Single by Mami Kawada

from the album Linkage
- B-side: "jellyfish"
- Released: February 4, 2009
- Genre: J-Pop
- Length: 18:04
- Label: Geneon
- Songwriter: Mami Kawada
- Producer: I've Sound

Mami Kawada singles chronology
| "PSI-Missing" (2008) | "masterpiece" (2009) | "L'Oiseau bleu" (2009) |

= Masterpiece (Mami Kawada song) =

"masterpiece" is the seventh single released by the J-pop singer, Mami Kawada, and was released on February 4, 2009. The title track was used as the second opening theme for the anime series A Certain Magical Index which is her third tie-in with the anime series. This is also Kawada's first single to be produced by a female composer/arranger of I've Sound, which is Maiko Iuchi.

The coupling song jellyfish was used as an insert song on the twenty-third episode of A Certain Magical Index making this Kawada's 4th tie-in with the said anime series.

The single will come in a limited CD+DVD edition (GNCV-0013) and a regular edition (GNCV-0014).
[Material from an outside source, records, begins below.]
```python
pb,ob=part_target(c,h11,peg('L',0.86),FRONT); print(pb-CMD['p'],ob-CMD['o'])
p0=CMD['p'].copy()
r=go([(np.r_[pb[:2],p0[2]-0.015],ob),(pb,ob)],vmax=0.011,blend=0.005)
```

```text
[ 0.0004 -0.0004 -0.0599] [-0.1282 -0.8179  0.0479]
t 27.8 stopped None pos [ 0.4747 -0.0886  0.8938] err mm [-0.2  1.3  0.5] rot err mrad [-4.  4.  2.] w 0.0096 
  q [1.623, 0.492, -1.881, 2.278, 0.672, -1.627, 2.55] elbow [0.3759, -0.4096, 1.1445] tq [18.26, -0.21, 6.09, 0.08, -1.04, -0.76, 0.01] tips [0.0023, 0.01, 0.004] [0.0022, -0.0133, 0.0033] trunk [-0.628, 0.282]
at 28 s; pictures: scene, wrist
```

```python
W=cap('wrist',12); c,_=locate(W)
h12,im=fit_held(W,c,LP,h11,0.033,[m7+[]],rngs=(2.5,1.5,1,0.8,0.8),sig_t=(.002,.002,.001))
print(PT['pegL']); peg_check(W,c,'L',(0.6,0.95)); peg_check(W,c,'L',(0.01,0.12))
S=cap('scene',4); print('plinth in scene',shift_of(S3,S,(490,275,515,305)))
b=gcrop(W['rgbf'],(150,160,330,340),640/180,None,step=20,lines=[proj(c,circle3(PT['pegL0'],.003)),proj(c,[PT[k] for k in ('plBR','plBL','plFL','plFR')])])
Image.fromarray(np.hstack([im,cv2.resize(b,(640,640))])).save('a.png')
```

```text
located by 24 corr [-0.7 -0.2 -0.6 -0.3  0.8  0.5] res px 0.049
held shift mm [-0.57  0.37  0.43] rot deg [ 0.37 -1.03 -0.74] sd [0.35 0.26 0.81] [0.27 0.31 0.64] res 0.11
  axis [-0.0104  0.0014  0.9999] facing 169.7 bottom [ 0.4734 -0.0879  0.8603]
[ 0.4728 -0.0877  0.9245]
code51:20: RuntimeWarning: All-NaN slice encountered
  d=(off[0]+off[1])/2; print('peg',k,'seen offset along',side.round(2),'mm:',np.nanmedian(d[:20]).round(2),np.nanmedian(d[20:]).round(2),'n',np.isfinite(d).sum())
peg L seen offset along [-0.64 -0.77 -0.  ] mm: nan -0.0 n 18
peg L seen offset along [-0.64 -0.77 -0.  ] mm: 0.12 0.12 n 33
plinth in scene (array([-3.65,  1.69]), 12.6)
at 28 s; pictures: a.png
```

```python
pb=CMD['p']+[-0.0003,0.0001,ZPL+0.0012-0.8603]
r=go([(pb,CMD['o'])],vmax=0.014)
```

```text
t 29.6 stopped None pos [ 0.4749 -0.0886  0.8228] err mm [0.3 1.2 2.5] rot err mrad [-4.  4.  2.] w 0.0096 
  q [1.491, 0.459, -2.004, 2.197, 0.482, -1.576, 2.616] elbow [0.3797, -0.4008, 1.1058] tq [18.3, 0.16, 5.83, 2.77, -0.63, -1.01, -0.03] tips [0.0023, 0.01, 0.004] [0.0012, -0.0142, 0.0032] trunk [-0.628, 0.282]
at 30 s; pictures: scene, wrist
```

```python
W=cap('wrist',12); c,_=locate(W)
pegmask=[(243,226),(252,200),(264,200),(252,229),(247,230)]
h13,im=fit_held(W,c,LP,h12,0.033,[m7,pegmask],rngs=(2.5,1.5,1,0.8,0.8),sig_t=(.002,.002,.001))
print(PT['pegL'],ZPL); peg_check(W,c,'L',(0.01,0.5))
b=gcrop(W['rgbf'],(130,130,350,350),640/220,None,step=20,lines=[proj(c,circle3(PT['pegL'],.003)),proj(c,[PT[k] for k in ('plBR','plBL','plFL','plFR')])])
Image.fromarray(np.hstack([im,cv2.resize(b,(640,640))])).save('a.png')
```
The DVD will contain the Promotional Video for masterpiece.

==Track listing==
1. masterpiece—4:37
  - Lyrics: Mami Kawada
  - Composition/Arrangement: Maiko Iuchi
2. jellyfish—4:26
  - Lyrics: Mami Kawada
  - Composition: Tomoyuki Nakazawa
  - Arrangement: Tomoyuki Nakazawa, Takeshi Ozaki
3. masterpiece (instrumental) -- 4:37
4. jellyfish (instrumental) -- 4:24

==Reception==
It peak ranked 12th on the weekly Oricon singles chart and remained on the chart for nine weeks.